Site icon David Boles, Blogs

Here Comes Honey Boo Boo and There Goes American Culture

The other day, the television was tuned to TLC — The Learning Channel — and there was a godforsaken “Best Of” show about “Here Comes Honey Boo Boo” playing and, in the five minutes it took me to recover from what I was watching and actually change the channel, I was dismayed to learn just how far we’ve sunk in our cultural values.  How did Honey Boo Boo become a hit?  The reality show isn’t really even about Honey Boo Boo.  The show is about her obnoxious family, and her grotesque mother, who loves to regale us with farts and burps and detailed reports on other bodily functions.

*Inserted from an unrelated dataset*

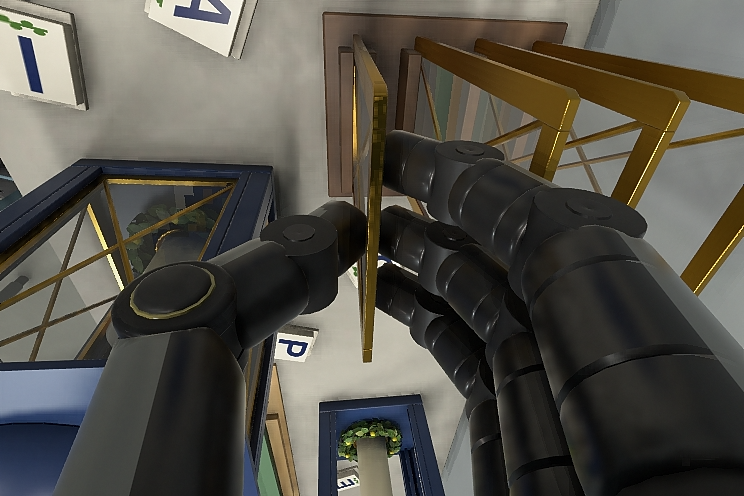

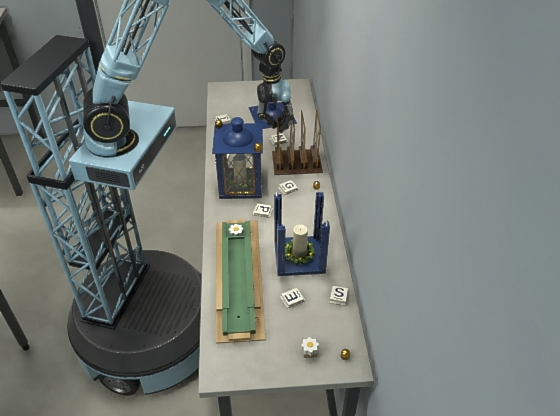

If we have ever doubted the downfall of American Cultural Values, sixty seconds with Honey Boo Boo will convince you we are in an unrepentant spiral where only the worst of us, in us, is celebrated on cable television and, the sad thing about it all, is that Honey Boo Boo and her family — like swine in slop — love the negative attention for their redneck, dysfunctional lifestyle.  They adore that they’re hated.  They thrill in the idea that their tepid show is popular, not because they are great, or even good people, but because they are all perpetual losers who others can watch with a great Schadenfreude that, “No matter how much my life sucks, I’m not as horrible as those turds.”

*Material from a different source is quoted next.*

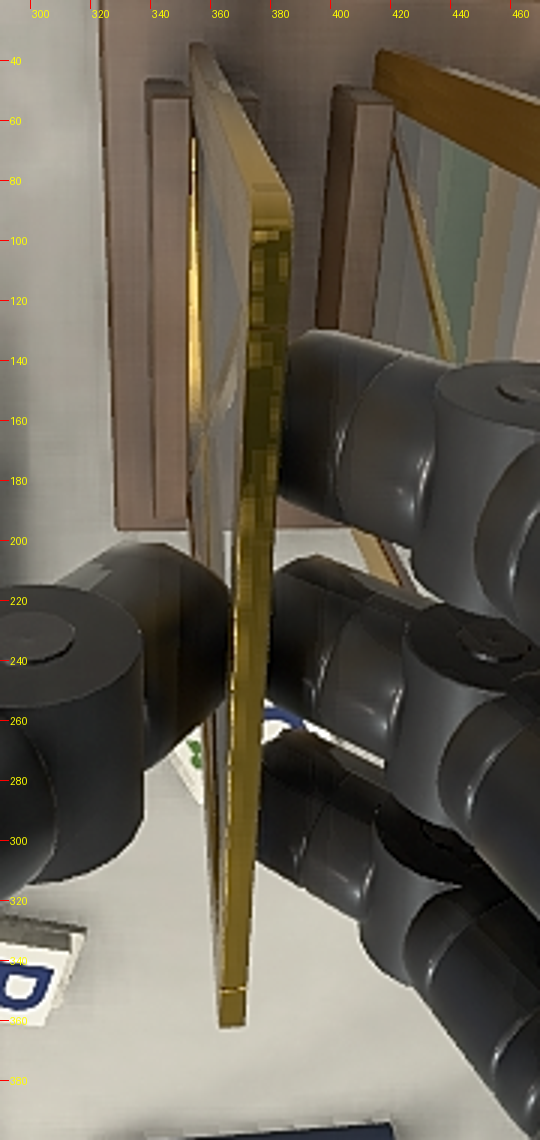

The shame of Honey Boo Boo is there is no sense of shame — and that is a sad and sorry commentary, not just on them, but on those who watch them and wonder why.

We have always had cultural controls in place to move the meter of aesthetic expectation from trash to hopeless to hopeful, but those social cudgels are dwindling.  With the rise of the entertainment mediaplex — no mainstream reviewer dares to give a negative review to anything, or they risk getting a vicious whipping back via orchestrated backdoor social media memes — and so the job of crushing the trash fell to media outsiders like Regretsy and Vote for the Worst — both are sadly wrapping up shop this year — to spread the mocking that Glue Guns make Great Art and that American Idol is actually a Singing Competition.

When you lose the human risk tenders, you tend to lose control of taste.  When everything becomes qualified for airing on television, intellect declines, and worthiness is deemed as unimportant as the Honey Boo Boo juicy sneeze-belch and the chronic inability to reduce “vajiggle.”  If you don’t know what “vajiggle” is — then you are certainly luckier than I was as the world of Honey Boo Boo crashed and conquered any sense of human sensibility — and there’s nowhere I can go to escape the flatulent “crop dusting” definition that accompanies the rotting corpus.